Three posters on minor millet promotion at the 1st International Agrobiodiversity Congress

Capacity, Awareness & Policy   [1] Minor millets   [2] South Asia   [3] IFAD-EU NUS   [4]

The 1st International Agrobiodiversity Congress was held in New Delhi, India from 6-9 November, 2016. The congress brought together 900 delegates from 60 countries to initiate dialogue on different stakeholders roles in agrobiodiversity management and conservation of genetic resources. Over four days, the conference programme included rich discussion and exchanges between experts on topics ranging from agrobiodiversity in food, nutrition and environmental security, conservation through use, adaptation and mitigation of climate change, and genebank management.

The conference was opened by the honorable Prime Minister of India Narendra Modi who spoke about the rich diversity of plants, species, crop varieties in India and how they are making an impact on the domestic and world stage. He emphasized that scientists must help battle hunger with biodiversity and that sustainable development and biodiversity conservation must be our guiding principles in making a clean and green Earth.

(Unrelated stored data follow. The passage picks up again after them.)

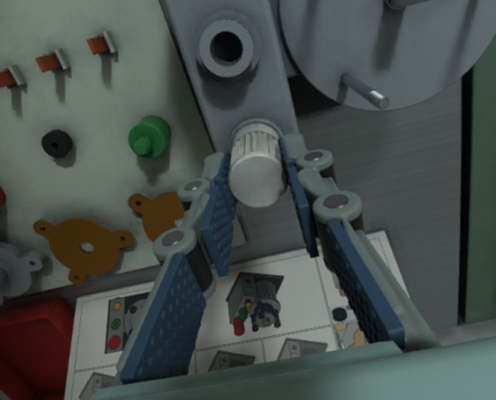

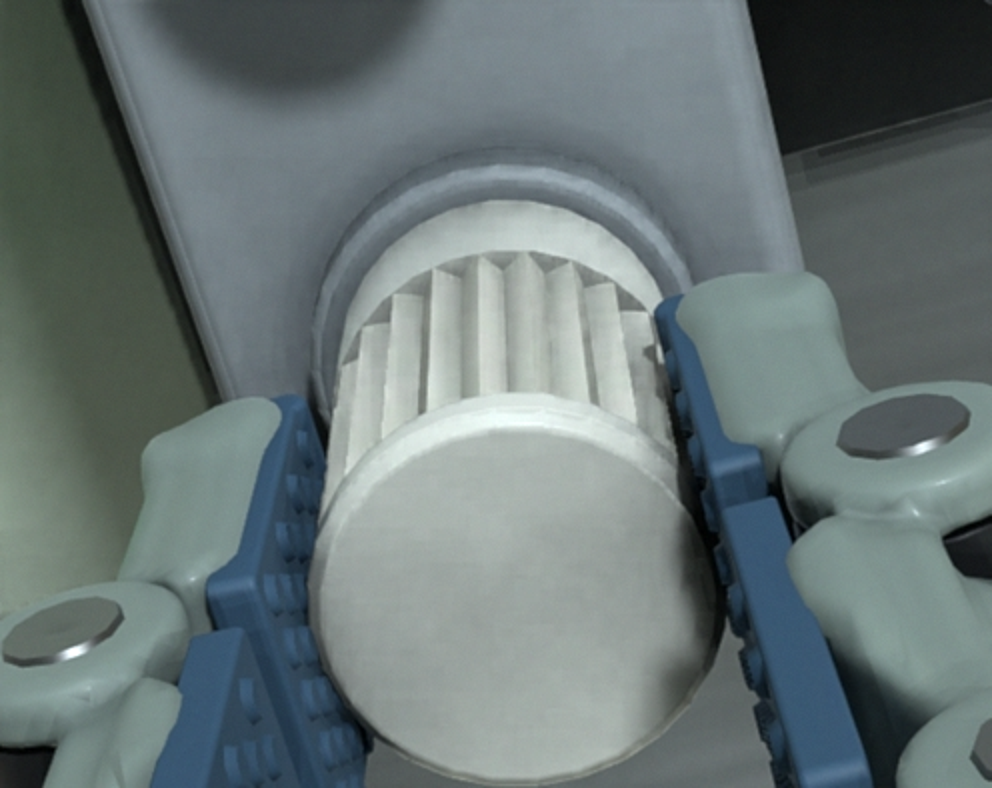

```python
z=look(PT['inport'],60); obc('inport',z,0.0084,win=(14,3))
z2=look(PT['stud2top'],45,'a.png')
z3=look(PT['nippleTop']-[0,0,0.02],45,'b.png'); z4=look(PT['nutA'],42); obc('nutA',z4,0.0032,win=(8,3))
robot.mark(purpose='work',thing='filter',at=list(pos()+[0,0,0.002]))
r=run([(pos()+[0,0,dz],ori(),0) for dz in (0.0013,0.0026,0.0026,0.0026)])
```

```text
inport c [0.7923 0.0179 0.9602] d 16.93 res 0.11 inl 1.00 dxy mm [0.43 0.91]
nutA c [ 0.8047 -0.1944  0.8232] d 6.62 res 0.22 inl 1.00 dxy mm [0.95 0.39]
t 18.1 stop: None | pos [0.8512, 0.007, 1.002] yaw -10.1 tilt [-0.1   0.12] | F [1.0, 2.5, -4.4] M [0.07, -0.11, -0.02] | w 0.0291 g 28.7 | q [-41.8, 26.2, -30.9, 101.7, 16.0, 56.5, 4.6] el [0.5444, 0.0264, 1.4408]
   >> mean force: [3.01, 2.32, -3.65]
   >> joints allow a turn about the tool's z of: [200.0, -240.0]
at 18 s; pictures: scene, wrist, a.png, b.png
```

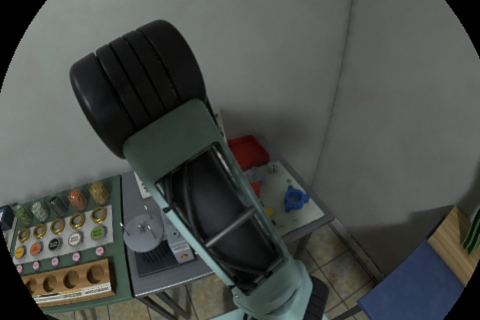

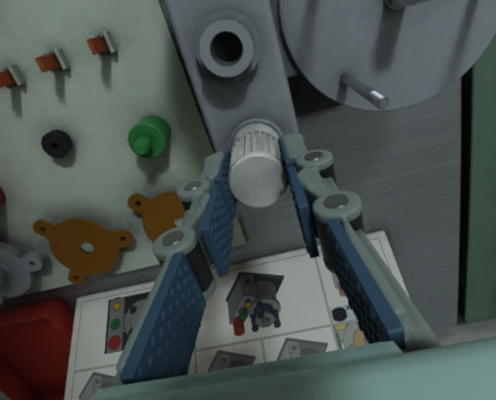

Among the many prestigious scientists participating the event, were three contributions by the IFAD-EU NUS project team. Preliminary results of research by Shambhavi Priyam on the role of minor millets and agrobiodiversity in mid-day meal schemes in India were shared, as well as a poster on efforts promoting minor millets in Madhya Pradesh by Action for Social Advancement. A poster by Dr. Oliver King (MSSRF) on “Methods and Best Practices for enhancing the use of Nutritious Small Millets in India” won the best poster prize for the theme on Conservation Strategies and Methodologies. The four days of discussions left the team with many inspiring messages to take forward in efforts promoting more sustainable use and conservation of minor millets and other underutilized species in India and beyond.

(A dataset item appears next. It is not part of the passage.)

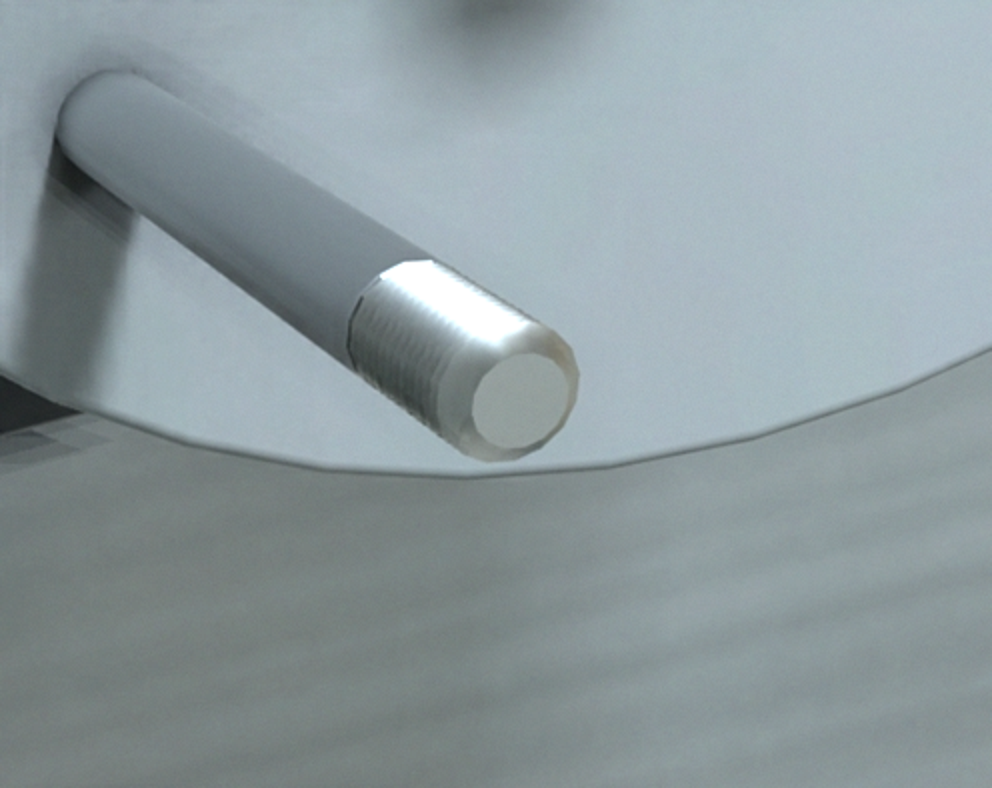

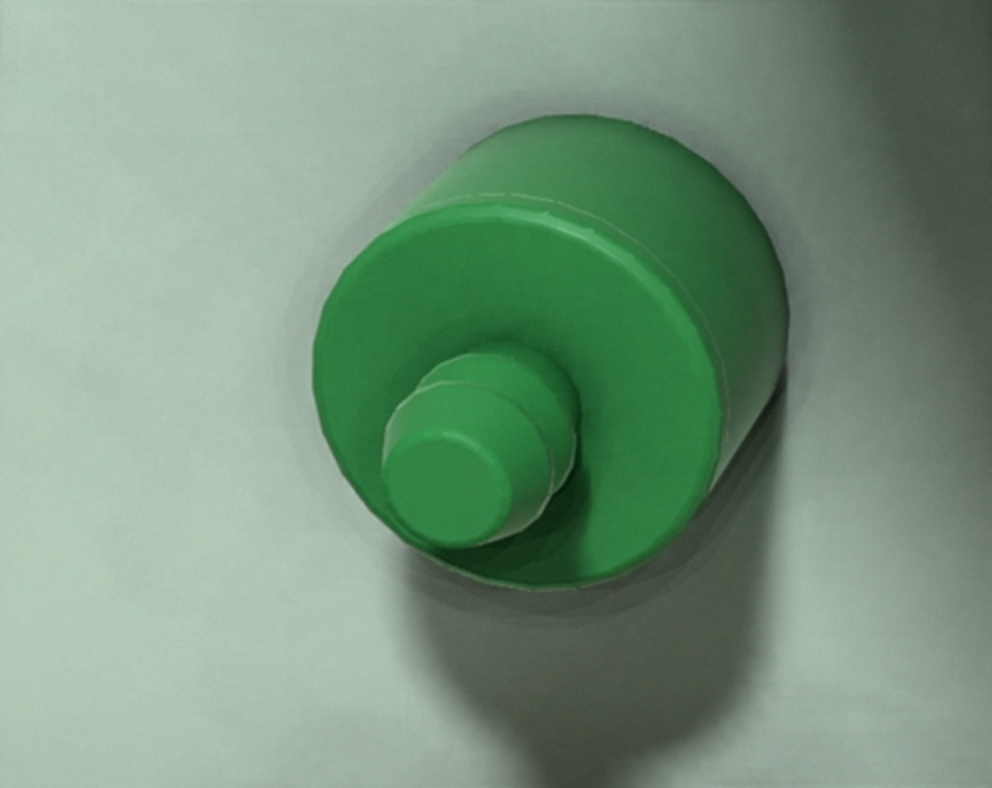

The Delhi Declaration produced by the conference calls upon nations to accord top priority to the “shared vision of agrobiodiversity conservation and sustainable use towards achieving the Sustainable Development Goals (SDGs) and the Aichi Targets of the Convention on Biological Diversity addressing poverty alleviation, food, nutritional and health security, gender equity and global partnership” and included a number of specific recommendations to achieve this vision. In the words of Dr M.S. Swaminathan “Agrobiodiversity is all about eating the cake and keeping it, too".